WITH climatic disturbances intensifying by the day, member of the National Assembly have been consulting on parliamentary initiatives in that regard, evidently on the basis of activism both among women MPs and interested stakeholders outside the House.

The issue at midweek was how to take action to strengthen the enactment and implementation of gender responsible policies, plans and strategies for climate change adaptation and mitigation.

An in-house activist organ, the Tanzanian Women Parliamentarians Group (TWPG), hosted the discussions where a number of MPs asserted that there is need for gender mainstreaming in climate change adaptation. This affirmation was unquestionably accurate but before one discusses the gender aspect, there is need to get a picture of overall solutions. Are we up to the challenge?

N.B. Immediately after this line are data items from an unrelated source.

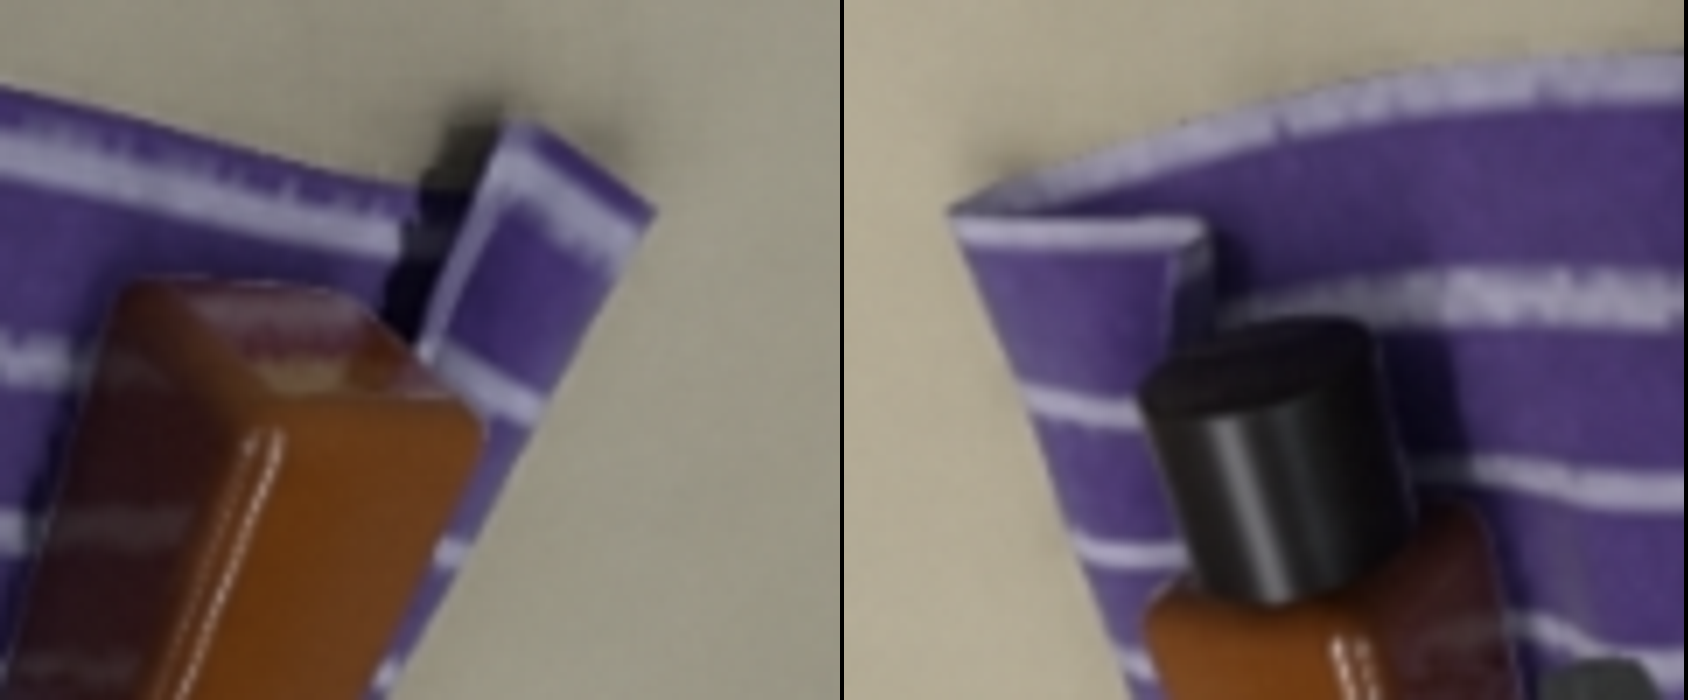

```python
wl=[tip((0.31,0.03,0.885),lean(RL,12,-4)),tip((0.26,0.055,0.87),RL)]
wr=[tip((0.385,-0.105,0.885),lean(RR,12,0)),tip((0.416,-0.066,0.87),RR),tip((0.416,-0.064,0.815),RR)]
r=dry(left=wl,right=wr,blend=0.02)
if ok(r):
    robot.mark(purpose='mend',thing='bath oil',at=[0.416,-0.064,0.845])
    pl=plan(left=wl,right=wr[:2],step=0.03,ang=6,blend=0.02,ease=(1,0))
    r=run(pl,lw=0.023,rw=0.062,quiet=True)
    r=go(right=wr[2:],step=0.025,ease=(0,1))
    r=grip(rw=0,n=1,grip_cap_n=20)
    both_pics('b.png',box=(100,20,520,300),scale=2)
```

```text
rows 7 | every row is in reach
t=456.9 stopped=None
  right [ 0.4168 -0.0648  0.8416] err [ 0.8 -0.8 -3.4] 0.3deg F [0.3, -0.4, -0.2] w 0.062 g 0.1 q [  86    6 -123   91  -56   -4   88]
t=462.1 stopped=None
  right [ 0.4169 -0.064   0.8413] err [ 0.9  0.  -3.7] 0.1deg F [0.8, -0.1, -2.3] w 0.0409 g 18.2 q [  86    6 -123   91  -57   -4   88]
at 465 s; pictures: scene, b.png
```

Viewers of news programmes on television had an opportunity to get an unhappy illustration of climate change effects in the sweeping devastation of the Bahamas by Hurricane Dorian.  These winds and tornadoes used to be sea storms known to sailors and soldiers whose warships regularly scale the seas in this or that mission,  with the names being created during World War II by the US Navy in Asia to reflect the timing and direction of hurricanes. Not they ravage nearby coastal zones, and in East Africa, Hurricane Idai went far inland.

The parliamentary seminar was held in order to enhance public awareness and knowledge on the critical role of gender in implementing climate change actions, organizers said. Perhaps the issue that critically touches women is that sources of water are getting to be more isolated in village areas, in which case rural needs for water compare with urban areas. Natural springs have dried up.

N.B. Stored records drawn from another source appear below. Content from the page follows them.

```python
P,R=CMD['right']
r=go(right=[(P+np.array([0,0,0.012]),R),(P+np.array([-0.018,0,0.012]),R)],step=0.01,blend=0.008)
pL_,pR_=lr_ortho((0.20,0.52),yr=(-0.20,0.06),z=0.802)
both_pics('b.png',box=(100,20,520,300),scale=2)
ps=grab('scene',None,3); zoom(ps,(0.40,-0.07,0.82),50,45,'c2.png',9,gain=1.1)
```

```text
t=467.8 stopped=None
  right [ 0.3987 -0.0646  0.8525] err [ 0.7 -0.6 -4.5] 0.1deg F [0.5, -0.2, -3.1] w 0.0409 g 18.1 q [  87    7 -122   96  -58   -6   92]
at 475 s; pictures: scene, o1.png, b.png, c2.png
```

In that case, the Tanzania Gender and Climate Change Action Plan must first articulate the climate change action plan before its gender interface. It is not likely that the parliamentary activists had no ideas there, but the issue is cloudy, as the public is merely guessing. Who in the world is tackling the issue?

So far world attention is glued to the global plan favored by activists, aiming at reducing carbon dioxide emissions by 1.5 degrees Centigrade by 2030, despite that more countries are moving with gusto to industrialise. New technologies may cut down motor vehicle emissions, but emissions seem to be rising rather than diminishing. The question is to reduce levels of sea water by desalination and then piping the water across the deserts and throw seeds to germinate, creating vast new forests. The world just can’t shout at Brazil to keep the ‘lungs of the earth’ in place after using up all their forests. We must wake up.

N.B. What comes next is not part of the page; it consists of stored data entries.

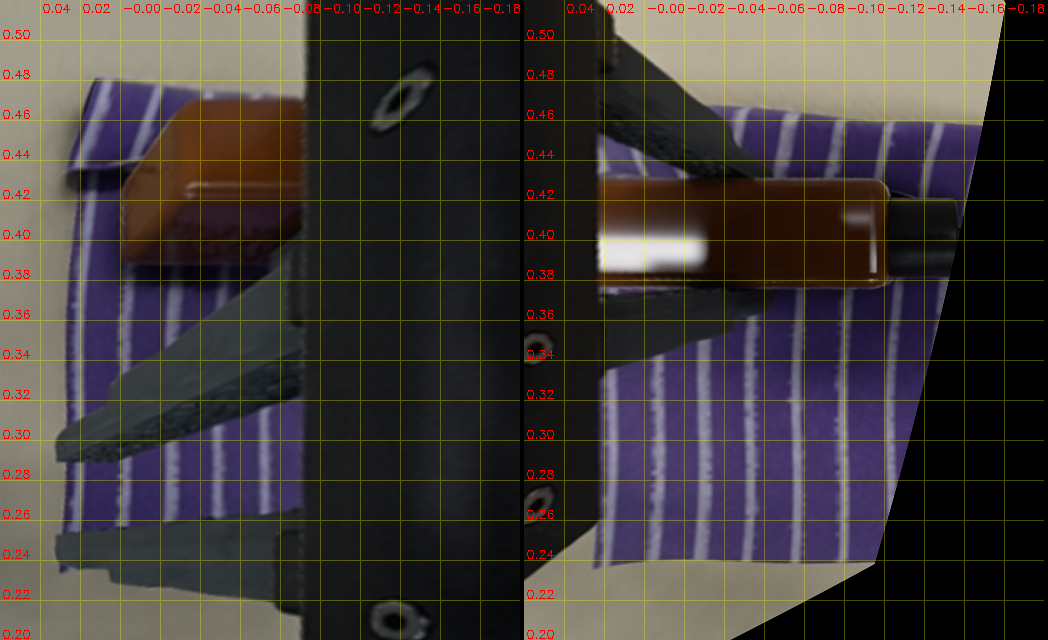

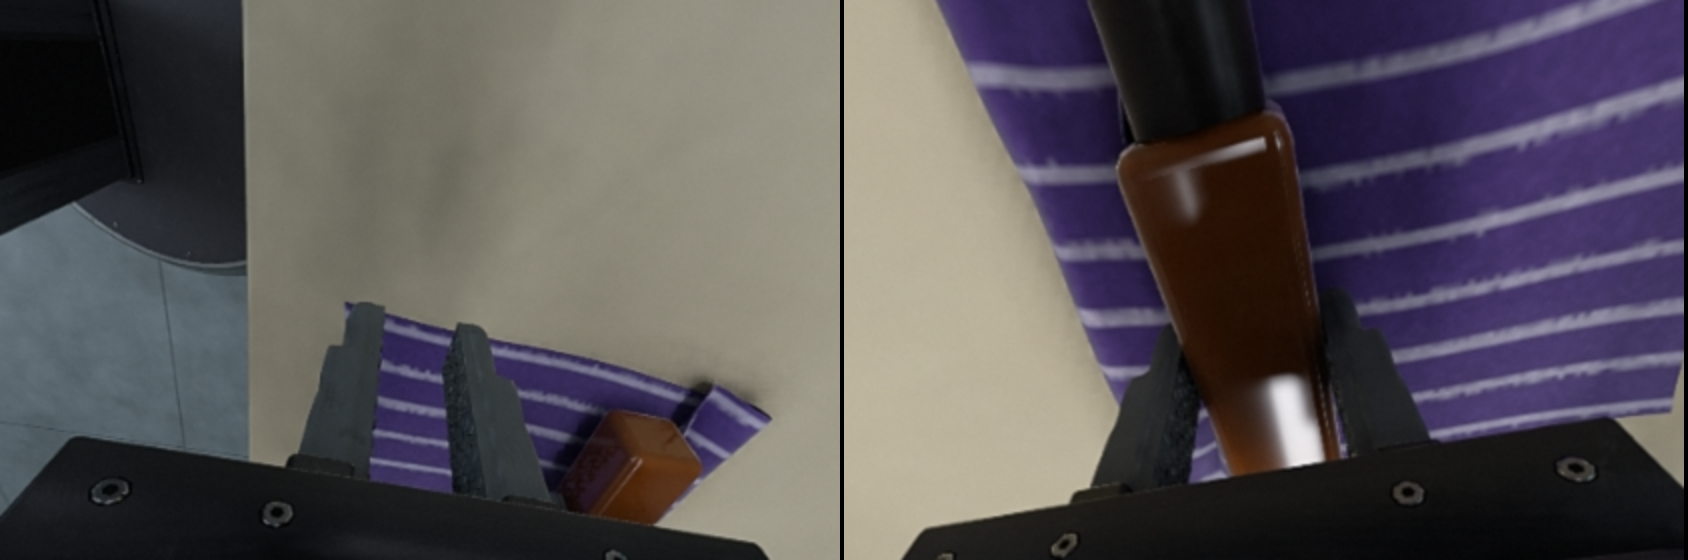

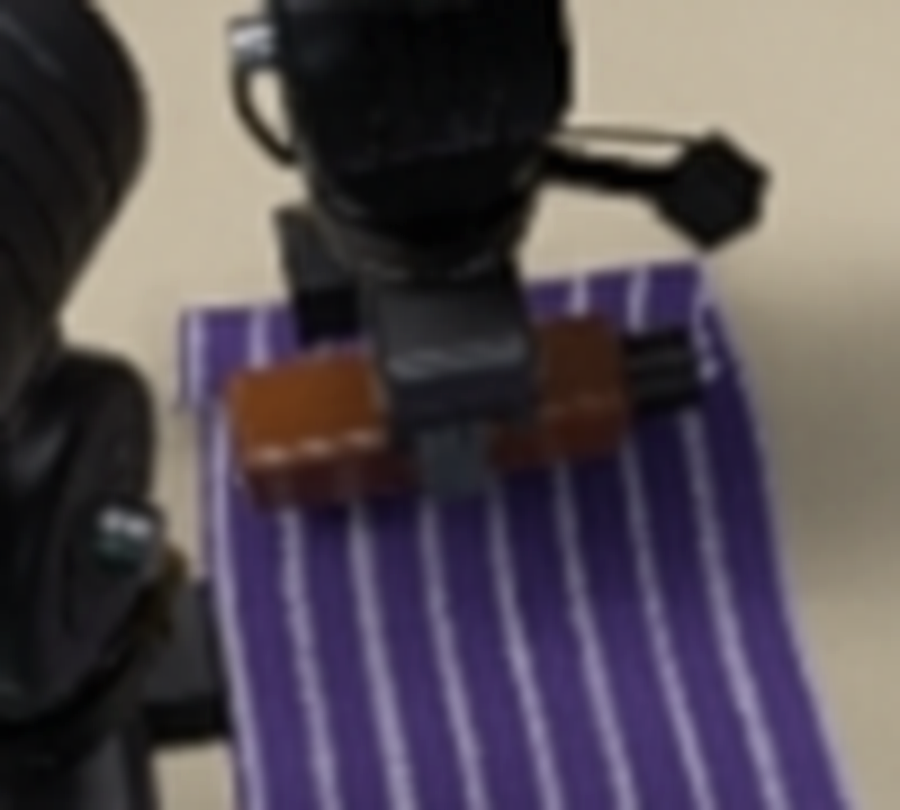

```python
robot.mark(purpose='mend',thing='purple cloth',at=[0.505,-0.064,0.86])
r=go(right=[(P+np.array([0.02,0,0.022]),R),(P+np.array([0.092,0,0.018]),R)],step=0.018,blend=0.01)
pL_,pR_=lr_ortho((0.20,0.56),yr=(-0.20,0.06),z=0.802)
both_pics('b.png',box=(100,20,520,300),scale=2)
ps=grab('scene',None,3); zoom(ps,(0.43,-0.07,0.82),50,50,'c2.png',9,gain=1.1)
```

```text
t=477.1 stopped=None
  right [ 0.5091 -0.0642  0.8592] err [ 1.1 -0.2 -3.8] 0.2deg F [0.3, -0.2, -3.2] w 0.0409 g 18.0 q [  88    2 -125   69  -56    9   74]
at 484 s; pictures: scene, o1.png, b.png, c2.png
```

Tanzania is fortunately on a ‘leeward’ side in cyclonic movements in the Indian Ocean but a scare came up not so long ago when a cyclone bound for Mtwara and Lindi changed course and lost speed as it diverted to hapless Mozambique – from which we can learn lessons. Bahamas and other cases of devastation appear to suggest that one measure that could help is reserving coastal areas that are not built up intensely to mangrove forests. If dense vegetation exists it can help to trap incoming sea waves and cut their speed, as different from such storms moving from the sea to densely populated urban areas as we saw in the Bahamas. Perhaps if NGOs direct their energies to mangrove forests along the coast, and seek foreign assistance, they could make a genuine difference.